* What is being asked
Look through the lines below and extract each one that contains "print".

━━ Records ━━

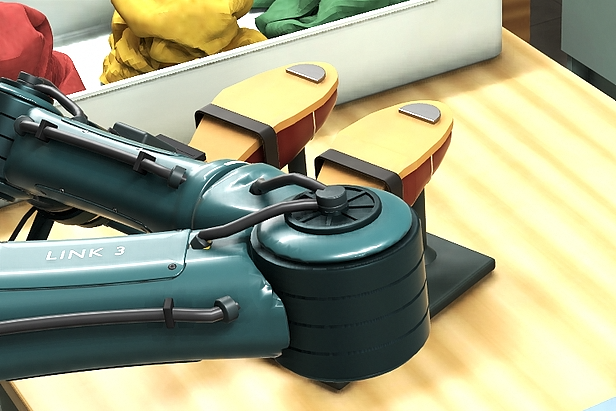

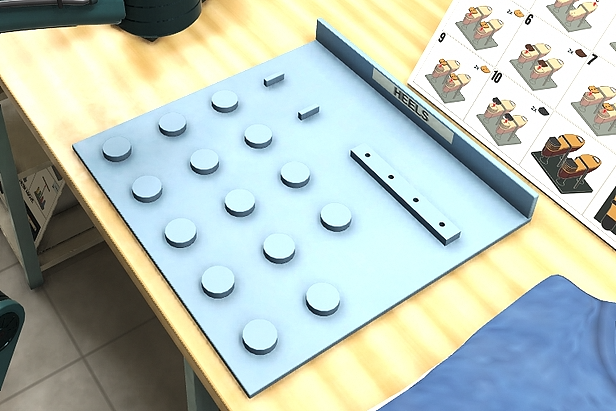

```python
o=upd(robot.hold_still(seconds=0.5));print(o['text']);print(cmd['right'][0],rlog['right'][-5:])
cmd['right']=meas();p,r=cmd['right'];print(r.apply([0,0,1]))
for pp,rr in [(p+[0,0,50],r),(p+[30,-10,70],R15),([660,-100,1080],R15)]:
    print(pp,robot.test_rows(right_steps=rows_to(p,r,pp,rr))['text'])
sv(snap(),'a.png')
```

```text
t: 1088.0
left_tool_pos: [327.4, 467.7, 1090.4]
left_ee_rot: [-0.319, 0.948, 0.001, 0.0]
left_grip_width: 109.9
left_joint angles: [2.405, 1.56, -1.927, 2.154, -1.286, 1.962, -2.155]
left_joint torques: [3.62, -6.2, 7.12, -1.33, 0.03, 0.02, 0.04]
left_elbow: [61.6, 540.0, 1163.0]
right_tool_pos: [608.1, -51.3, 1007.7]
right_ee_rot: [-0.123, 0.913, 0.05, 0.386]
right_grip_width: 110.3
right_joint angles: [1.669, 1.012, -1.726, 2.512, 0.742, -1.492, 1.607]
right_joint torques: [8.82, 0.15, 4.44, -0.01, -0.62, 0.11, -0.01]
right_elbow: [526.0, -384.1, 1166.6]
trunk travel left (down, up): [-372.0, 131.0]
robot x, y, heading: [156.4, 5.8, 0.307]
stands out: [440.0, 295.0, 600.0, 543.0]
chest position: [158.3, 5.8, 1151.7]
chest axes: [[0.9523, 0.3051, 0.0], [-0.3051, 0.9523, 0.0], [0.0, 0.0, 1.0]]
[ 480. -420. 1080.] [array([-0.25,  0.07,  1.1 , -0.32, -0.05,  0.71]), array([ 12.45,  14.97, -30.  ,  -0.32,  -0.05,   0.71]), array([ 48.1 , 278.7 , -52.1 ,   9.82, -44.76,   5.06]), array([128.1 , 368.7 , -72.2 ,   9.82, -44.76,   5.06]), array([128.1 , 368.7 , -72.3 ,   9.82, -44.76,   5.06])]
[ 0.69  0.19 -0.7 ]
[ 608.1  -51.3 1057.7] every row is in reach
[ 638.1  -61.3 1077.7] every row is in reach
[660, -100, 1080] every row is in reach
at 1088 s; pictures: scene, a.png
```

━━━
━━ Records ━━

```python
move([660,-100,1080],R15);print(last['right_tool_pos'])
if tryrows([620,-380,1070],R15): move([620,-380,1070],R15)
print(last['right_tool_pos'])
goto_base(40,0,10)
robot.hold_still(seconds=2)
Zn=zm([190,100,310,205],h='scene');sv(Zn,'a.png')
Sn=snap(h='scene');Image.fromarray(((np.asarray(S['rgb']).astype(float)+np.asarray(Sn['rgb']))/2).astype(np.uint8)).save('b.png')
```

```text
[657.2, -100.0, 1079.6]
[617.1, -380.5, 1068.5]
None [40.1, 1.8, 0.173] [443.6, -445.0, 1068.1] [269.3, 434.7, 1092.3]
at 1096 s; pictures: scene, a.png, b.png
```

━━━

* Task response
o=upd(robot.hold_still(seconds=0.5));print(o['text']);print(cmd['right'][0],rlog['right'][-5:])
cmd['right']=meas();p,r=cmd['right'];print(r.apply([0,0,1]))
    print(pp,robot.test_rows(right_steps=rows_to(p,r,pp,rr))['text'])
move([660,-100,1080],R15);print(last['right_tool_pos'])
print(last['right_tool_pos'])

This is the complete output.